The prettiest windows in New York, are those at Lord and Taylor. They are the same window every year but they are lovely and traditional. Intricate scenes of the holidays, all with moving parts and friendly faces. No flash or superficially trendy. Maybe they are not the same every year but they look the same, so they seem the same, they feel the same, which is a good thing. There has to be some kind of consistency, something you can count on, and for me, it’s the Lord and Taylor windows.
Two days ago I walked all around New York. It started out to be a short walk, but, after walking about four miles (I was trying to avoid heavily populated tourist areas), I got tired. It was too bad because didn’t want the journey to end. Something happens to me this time of year. It’s kind of like a “Cold Case” phenomenon. At the end of each of those shows there is incredible music, and the detectives see the dead people whose cases they have been investigating and finally solving. For me, there is no music, but I do see friends, who are now merely wonderful memories.

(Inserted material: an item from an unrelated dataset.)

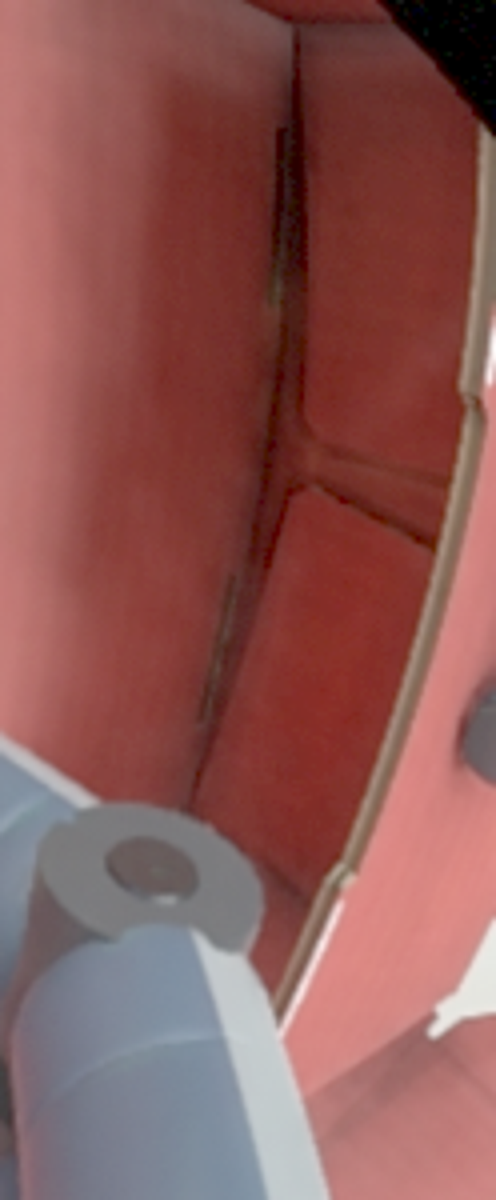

It’s hard to explain any of this in a rational way, but you know how programs like CBS “Sunday Morning” wrap up their year with a list of notable people who died in 2012? My wrap up is not quite the same. I see people who have also been gone for decades. The sighting is often triggered by a sound, a smell, or a taste. I might be eating at some restaurant and I’ll have a bite of something. The next thing that happens is that I see the person who I might have been with when I tasted a similar food. But here’s what so strange. The dead person I see (in a living being), always smiles at me like they know the secret.
Although the person I see does not always look exactly like the person who passed away, there is always something so familiar, that I know it’s them. There is no reason why it happens more at this time of year, than other times. It just does. It is always comforting and rather than frightening, to meet my old pals under these spiritual circumstances. However, I am glad to know they are still around. When I see my friend it triggers all kinds of memories. There is a sadness whenever this happens, because I know it’s only going to be momentary, but better fleeting than not happening. It’s also a little frustrating because I always remember something I want to ask or say to them. Although I know it’s not going to happen right there and then, I feel like, at some point it will.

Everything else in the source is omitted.